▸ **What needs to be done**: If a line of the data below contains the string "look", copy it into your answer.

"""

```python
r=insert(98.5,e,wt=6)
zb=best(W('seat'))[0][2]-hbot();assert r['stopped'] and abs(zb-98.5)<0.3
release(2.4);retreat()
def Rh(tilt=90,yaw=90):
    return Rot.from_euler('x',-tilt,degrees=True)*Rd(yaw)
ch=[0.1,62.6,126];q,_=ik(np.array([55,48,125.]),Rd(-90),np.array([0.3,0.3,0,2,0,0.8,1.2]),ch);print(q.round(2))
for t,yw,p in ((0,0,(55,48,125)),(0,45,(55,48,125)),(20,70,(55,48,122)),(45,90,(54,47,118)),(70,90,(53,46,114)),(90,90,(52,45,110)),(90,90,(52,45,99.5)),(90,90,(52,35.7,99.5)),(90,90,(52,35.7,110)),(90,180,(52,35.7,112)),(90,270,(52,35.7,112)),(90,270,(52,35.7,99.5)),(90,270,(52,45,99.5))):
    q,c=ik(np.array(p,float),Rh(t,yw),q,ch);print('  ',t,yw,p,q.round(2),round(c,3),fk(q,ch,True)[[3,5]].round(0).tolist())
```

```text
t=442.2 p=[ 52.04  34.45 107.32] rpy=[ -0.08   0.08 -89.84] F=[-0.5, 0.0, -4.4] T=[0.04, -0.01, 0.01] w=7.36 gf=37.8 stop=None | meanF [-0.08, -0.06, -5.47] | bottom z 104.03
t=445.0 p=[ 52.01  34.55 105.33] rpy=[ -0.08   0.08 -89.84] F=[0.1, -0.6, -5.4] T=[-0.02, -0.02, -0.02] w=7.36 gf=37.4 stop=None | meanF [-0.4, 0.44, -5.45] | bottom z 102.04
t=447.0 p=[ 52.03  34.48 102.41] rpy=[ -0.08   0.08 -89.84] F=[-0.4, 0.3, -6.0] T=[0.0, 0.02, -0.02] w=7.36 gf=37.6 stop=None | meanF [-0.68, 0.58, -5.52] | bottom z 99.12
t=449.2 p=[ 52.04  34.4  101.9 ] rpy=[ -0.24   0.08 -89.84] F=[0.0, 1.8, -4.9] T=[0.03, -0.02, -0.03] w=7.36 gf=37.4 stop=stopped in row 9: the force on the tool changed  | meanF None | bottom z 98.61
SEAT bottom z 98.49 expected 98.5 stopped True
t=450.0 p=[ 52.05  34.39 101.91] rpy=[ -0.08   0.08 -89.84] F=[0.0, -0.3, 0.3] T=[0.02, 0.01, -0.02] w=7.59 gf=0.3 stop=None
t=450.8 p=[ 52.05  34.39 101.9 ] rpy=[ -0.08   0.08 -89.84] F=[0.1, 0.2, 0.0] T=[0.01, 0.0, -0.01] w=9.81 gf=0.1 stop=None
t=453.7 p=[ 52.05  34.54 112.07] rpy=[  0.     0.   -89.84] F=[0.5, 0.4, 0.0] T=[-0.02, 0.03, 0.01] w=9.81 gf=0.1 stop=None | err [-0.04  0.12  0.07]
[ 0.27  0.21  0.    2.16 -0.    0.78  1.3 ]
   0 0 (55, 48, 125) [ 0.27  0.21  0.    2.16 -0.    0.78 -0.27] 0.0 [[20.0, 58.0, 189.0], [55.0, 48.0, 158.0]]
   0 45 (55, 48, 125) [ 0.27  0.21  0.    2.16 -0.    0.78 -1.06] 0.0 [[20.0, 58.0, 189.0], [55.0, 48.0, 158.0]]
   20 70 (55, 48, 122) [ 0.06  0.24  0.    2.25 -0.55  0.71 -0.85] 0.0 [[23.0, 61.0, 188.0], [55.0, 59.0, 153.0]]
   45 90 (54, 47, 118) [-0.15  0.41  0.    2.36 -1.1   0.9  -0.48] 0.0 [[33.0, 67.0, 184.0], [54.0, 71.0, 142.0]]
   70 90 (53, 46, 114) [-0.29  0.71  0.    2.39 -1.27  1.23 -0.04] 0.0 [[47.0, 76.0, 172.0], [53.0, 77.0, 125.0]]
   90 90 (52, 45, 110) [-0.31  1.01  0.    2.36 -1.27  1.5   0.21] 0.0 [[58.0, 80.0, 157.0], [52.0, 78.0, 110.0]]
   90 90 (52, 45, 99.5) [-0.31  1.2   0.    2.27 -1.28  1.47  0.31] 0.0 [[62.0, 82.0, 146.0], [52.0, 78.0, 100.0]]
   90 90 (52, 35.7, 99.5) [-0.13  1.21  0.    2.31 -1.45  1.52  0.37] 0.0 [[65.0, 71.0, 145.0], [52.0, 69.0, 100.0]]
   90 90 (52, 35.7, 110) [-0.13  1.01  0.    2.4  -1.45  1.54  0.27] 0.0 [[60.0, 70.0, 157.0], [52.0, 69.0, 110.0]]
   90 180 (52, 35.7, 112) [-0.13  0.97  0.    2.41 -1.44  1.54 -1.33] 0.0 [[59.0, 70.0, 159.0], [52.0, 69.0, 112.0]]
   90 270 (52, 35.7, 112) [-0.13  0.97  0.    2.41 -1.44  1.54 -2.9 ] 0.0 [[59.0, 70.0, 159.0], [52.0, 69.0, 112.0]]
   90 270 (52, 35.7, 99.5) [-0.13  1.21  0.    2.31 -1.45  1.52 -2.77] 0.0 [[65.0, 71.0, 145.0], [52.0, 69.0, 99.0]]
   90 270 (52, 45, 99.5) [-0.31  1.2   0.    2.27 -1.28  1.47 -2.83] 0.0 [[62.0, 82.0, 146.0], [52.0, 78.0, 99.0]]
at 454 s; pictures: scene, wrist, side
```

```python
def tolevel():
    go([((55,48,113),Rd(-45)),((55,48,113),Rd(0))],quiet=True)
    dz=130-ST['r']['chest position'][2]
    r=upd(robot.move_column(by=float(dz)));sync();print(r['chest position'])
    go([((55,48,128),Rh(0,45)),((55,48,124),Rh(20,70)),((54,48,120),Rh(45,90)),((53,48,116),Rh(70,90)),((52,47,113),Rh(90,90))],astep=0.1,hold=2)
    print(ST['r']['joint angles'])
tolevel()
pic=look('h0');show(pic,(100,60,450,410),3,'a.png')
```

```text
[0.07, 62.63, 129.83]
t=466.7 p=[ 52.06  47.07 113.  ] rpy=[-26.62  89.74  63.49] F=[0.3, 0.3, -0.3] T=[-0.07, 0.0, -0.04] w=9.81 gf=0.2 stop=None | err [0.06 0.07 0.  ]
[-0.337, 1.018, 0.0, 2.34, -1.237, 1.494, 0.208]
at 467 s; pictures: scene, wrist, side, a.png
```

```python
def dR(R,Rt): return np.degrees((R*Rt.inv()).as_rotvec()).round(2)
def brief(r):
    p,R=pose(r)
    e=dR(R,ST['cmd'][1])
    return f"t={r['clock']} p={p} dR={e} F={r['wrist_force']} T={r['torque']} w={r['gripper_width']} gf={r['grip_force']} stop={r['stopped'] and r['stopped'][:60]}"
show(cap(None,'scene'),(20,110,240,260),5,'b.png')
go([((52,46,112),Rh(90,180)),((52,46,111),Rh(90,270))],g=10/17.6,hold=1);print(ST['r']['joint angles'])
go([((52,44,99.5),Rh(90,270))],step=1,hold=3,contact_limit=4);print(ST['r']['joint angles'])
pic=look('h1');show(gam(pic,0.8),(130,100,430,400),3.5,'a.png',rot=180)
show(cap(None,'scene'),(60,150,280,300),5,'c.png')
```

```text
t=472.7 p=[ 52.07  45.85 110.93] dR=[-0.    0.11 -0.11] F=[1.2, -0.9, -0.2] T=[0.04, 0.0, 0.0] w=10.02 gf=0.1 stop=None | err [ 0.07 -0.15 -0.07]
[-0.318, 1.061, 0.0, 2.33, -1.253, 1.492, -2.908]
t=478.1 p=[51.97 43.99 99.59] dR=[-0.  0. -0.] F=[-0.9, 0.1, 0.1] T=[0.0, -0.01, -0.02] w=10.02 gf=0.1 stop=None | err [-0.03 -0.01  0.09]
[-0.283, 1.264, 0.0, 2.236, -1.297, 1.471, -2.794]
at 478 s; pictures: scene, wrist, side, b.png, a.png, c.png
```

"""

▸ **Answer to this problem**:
pic=look('h0');show(pic,(100,60,450,410),3,'a.png')
pic=look('h1');show(gam(pic,0.8),(130,100,430,400),3.5,'a.png',rot=180)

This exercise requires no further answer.